The AUD/USD currency pair (Australian dollar versus the US dollar) is on track to snap a two-month winning streak. It is down nearly -2.0% month to date, largely driven by risk sentiment.

Monthly and Daily Resistance Levels

Technically, the AUD/USD faded monthly resistance at $0.6670, which combines with the upper boundary of a symmetrical triangle, or ‘coil’, taken from $0.7158 and $0.6170. Adding ‘technical’ weight to said resistances is the Relative Strength Index (RSI) remaining south of the 50.00 centreline since April 2022, indicating negative momentum.

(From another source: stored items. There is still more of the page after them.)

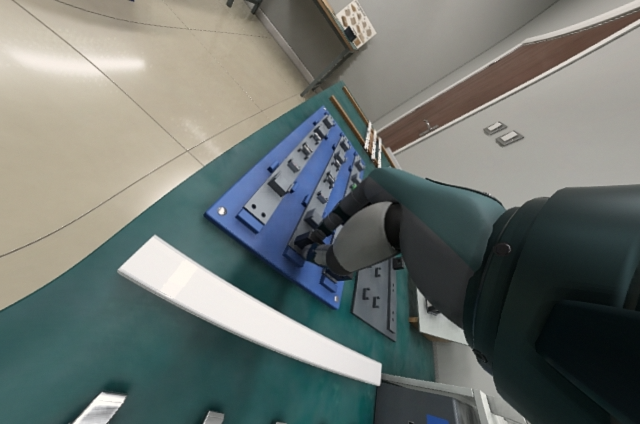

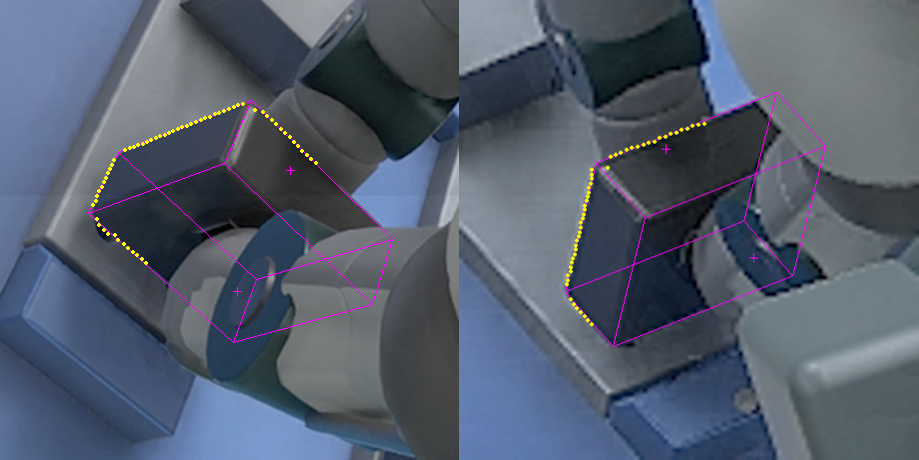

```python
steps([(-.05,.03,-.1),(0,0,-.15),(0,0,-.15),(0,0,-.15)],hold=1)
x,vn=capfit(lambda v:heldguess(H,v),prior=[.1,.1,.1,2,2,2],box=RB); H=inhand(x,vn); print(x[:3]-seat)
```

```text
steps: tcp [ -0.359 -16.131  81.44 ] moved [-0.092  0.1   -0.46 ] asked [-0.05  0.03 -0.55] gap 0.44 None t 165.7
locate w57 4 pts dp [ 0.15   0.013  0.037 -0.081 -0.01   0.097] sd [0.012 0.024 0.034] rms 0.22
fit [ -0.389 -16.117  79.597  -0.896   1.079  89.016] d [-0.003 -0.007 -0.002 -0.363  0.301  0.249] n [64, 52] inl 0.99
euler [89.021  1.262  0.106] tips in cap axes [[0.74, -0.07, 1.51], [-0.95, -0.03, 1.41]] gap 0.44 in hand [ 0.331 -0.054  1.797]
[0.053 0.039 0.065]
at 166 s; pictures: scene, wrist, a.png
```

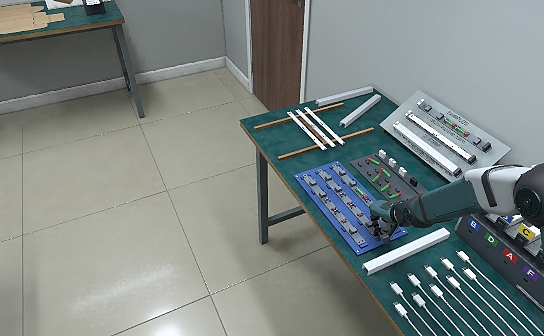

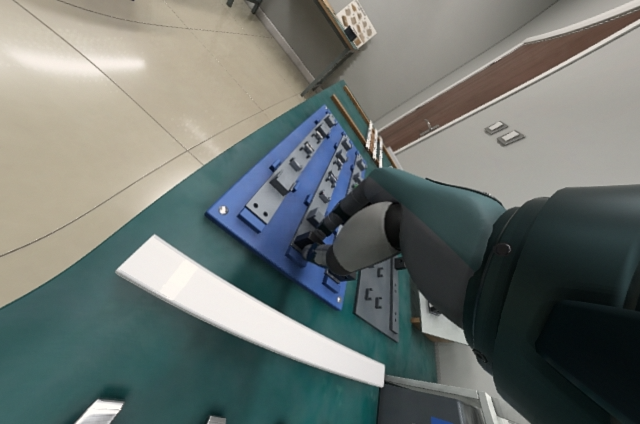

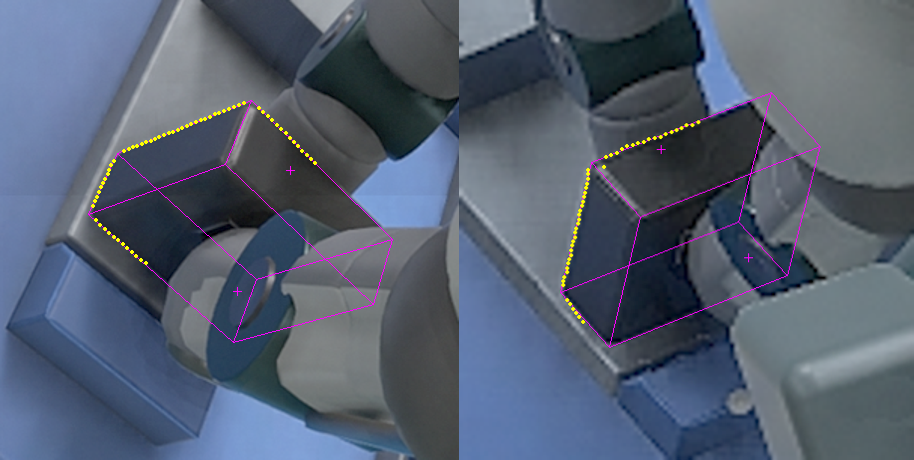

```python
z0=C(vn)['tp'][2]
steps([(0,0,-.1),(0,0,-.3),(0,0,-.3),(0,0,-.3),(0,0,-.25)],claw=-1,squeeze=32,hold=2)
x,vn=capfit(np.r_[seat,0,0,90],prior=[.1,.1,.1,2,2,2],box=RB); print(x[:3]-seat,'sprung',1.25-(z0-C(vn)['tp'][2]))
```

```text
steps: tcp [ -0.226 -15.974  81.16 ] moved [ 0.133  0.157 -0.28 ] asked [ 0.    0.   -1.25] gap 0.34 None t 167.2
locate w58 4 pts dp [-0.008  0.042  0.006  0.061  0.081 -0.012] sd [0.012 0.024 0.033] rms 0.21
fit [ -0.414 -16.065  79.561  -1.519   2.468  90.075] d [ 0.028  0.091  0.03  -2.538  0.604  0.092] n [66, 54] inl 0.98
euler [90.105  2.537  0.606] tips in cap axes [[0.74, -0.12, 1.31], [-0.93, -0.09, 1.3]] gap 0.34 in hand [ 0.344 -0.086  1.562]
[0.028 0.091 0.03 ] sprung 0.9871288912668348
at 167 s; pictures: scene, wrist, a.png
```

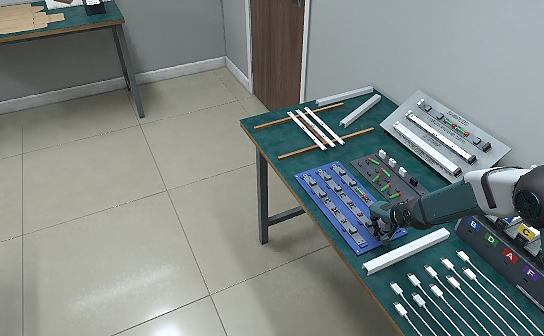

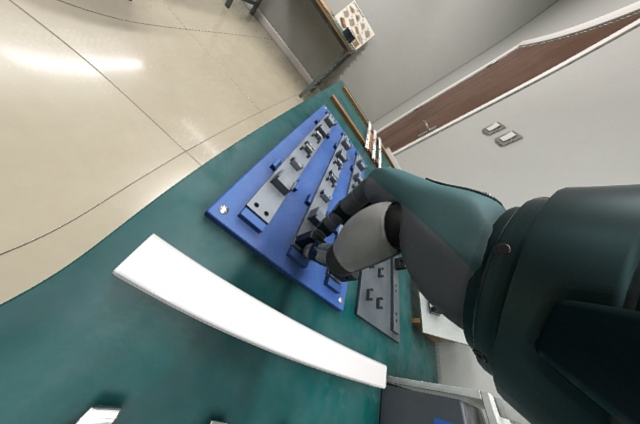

On the daily timeframe, last week’s precipitous decline breached several key support levels, including $0.6580 and $0.6591, leaving both levels open for a retest this week. Another notable observation is the scope to continue exploring deeper water until reaching support from $0.6488 (you will note that this area also represents Quasimodo support).

Price Direction

Overall, the trend direction is relatively difficult to define at the moment. Therefore, recent downside sentiment, coupled with daily resistance, could be something sellers show interest in if tested, targeting daily support at $0.6488.

As a note, do remain aware that we have Aussie Consumer Price Index (CPI) inflation out on Wednesday. These numbers have proven rather sticky in 2024, leading the Reserve Bank of Australia to strike a hawkish tone in recent meetings – a 20% chance of a hike is currently priced in for the August meeting.

Should inflation come in hotter than expected this week, this could see rate-hike expectations increase and would place current daily resistance in a tricky spot. On the flip side, current resistance could be worthy of attention should a downside surprise in data materialise.